PESTICIDES
Pesticides is a broad umbrella term that includes insecticides, herbicides, and fungicides. Some people rely on these products to make their yards beautiful and pest-free. However these products are not risk free.
Much like seedlings carried by wind, pesticides don't necessarily stay where you put them. They may drift from one yard to another and even get tracked into neighbors' houses. Pesticidal residue can easily be transported into clothes, carpets, food, and bedding. They come inside on the bottoms of shoes, on the tips of gardening gloves, and on pet's fur.
If you have children or grandchildren, think carefully before using pesticides. In general children are more heavily exposed to pesticides than the average adult. Pound for pound, developing children take in more air, water, and food than adults and thus take a greater volume and number of chemicals into their bodies. Children are also closer to the ground where chemicals are sprayed. Children often put their hands, blades of grass or other objects in their mouths. (Go to the Safe Schools program for information on reducing pesticides use in schools.)

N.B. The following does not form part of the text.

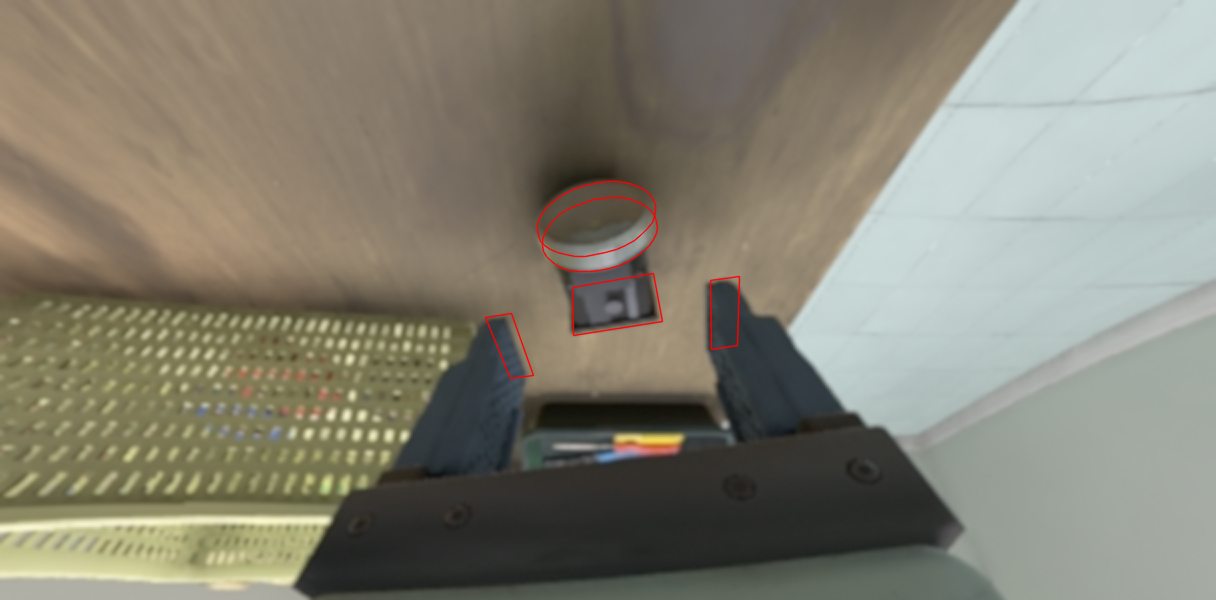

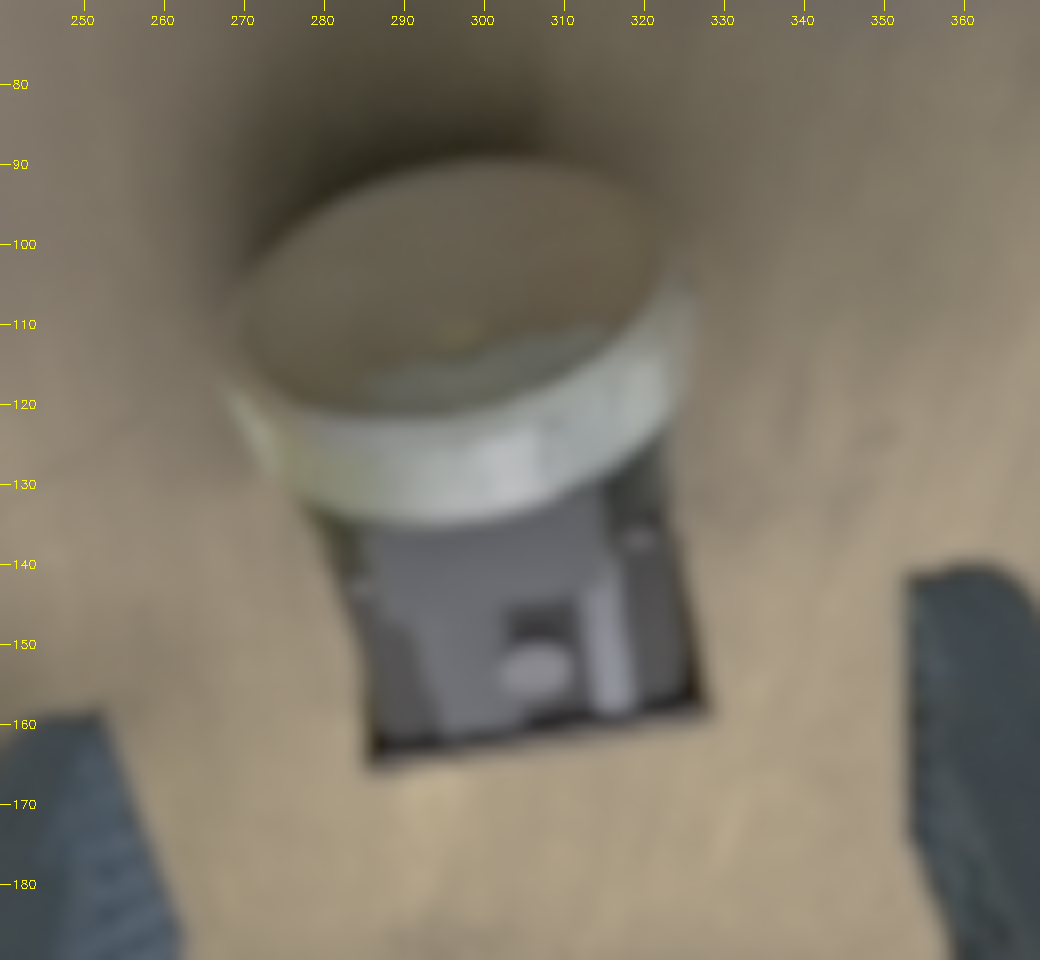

Pesticides also leach into the groundwater and are washed from fields, gardens, and lawns by rain and are a source of pollution in streams, rivers, and lakes. Concentrations of pesticides in surface water rise sharply each spring with heavy residential use.
So, spraying the lawn for annoying weeds or spraying the garden for insects, is, in effect, spraying ourselves, our children, grandchildren, neighbors, and our waterways.
Green lawns and vibrant gardens do not have to be sacrificed in order to avoid these risks.